The more I learn about business process management, the more I realize that BPM is a green field -- just sitting there awaiting the plow, especially in specific verticals. That point was brought home to me last week during an interview with Robb Duke, senior marketing director for InteractiveSoftworks.

His company provides solutions for the call center environment. From my other life -- as editor of Sourcingmag.com, a Web-based publication about outsourcing -- I know that the more sophisticated call centers are as automated as you can get. Apparently, automation doesn't equate to continuous improvement.
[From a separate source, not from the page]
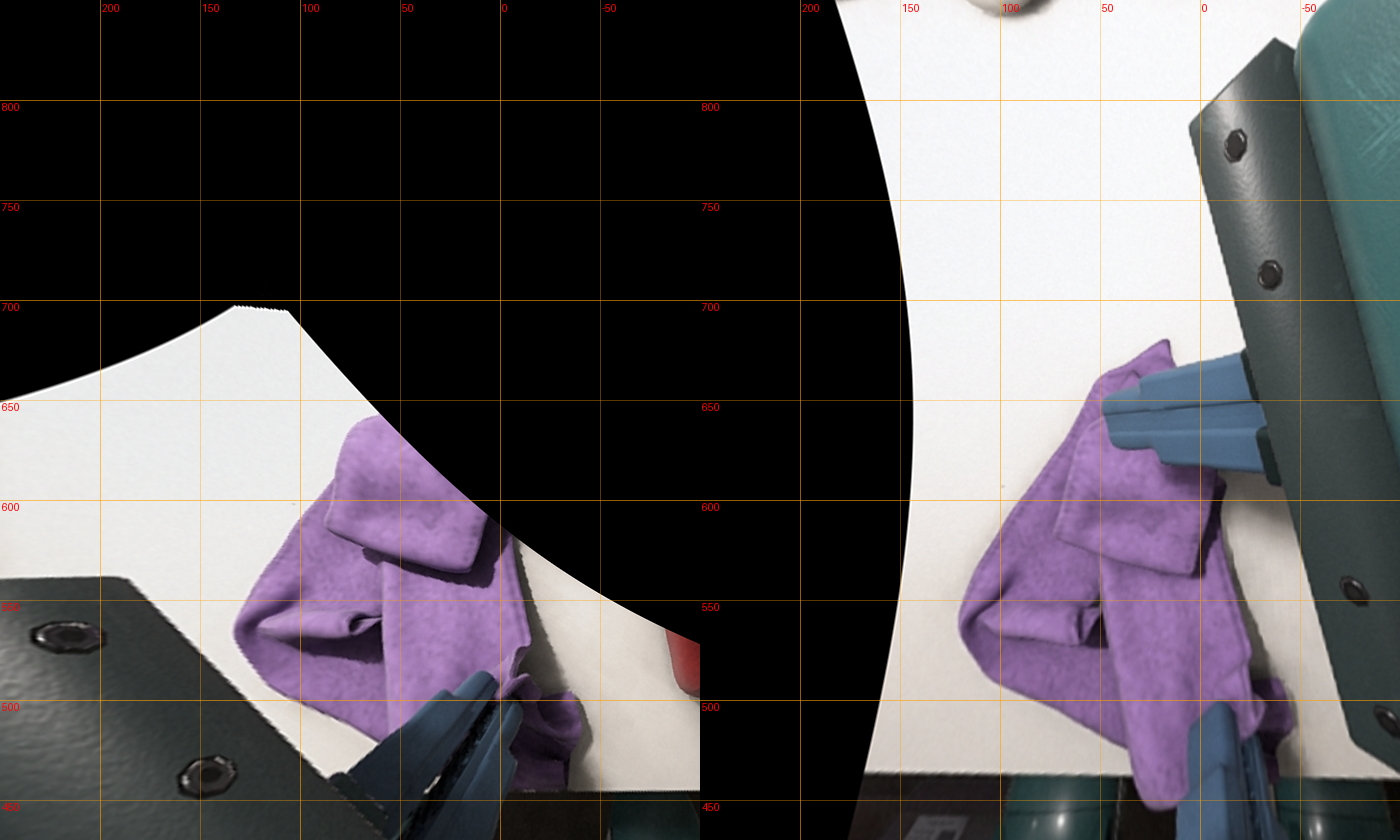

Duke just returned from a major call center conference, IQPC's Call Center Summit, where it was peddling its BPM wares. A large percentage of people who came by the booth had no idea what BPM was. Putting a good face on it, Duke concluded, "It was certainly a good opportunity to educate."

InteractiveSoftwork's products include the company's "bread and butter" offering, VoiceNet, a unified contact center solution; Interactive Server, a middleware application server built for Microsoft-centric shops; and the newest release, Metaphor BPM, a process design and business process execution engine. The latter was the reason I wanted the interview in the first place.

Metaphor BPM enables call centers to quicken the pace of change in their operations. Duke provided an example.

"If a call center has a customer and that customer sells cell phones, the cell phone company will say, ‘I want you to make outbound calls. I'm selling five models of cell phones. These are the features. These are the questions I want you to ask. These are potential answers. Here's how you handle objection handling.'"

That involves the creation of a script for agents to follow.

Then maybe the cell phone company decides to remove one product from that offering or it'll want to change the price of one of the models. The applications being used by the agents, says Duke, "are developed by a lonely IT guy in the back. It takes four or five days to program the application" (not because the programming takes that long, but it's probably just one task of many on that person's to-do list). That means the agents have to stop calling because that application needs to be changed.

In the call center world, says Duke, "this is agent downtime when you need to push a new application out." While the agent is still being paid by the contact center, the cell phone company isn't paying when the agents aren't making those outbound calls.

Metaphor BPM enables the company to use a single workflow script that can be pushed real-time as the information needs to be modified. A supervisor can go into Visio and modify the process to reflect the workflow as the client now wants it. Modifying the Visio diagram will modify the application too.

As in many other BPM situations, this puts control of that process tweaking into the hands of the business people, so that the IT staff can focus on the major automation efforts.

My conversation with Duke also clued me into something else: We may find that the most effective BPM solutions are those that come out of the companies making and selling the specific vertical programs in a market, not from the companies that focus exclusively on creating the end-all/be-all BPM suite.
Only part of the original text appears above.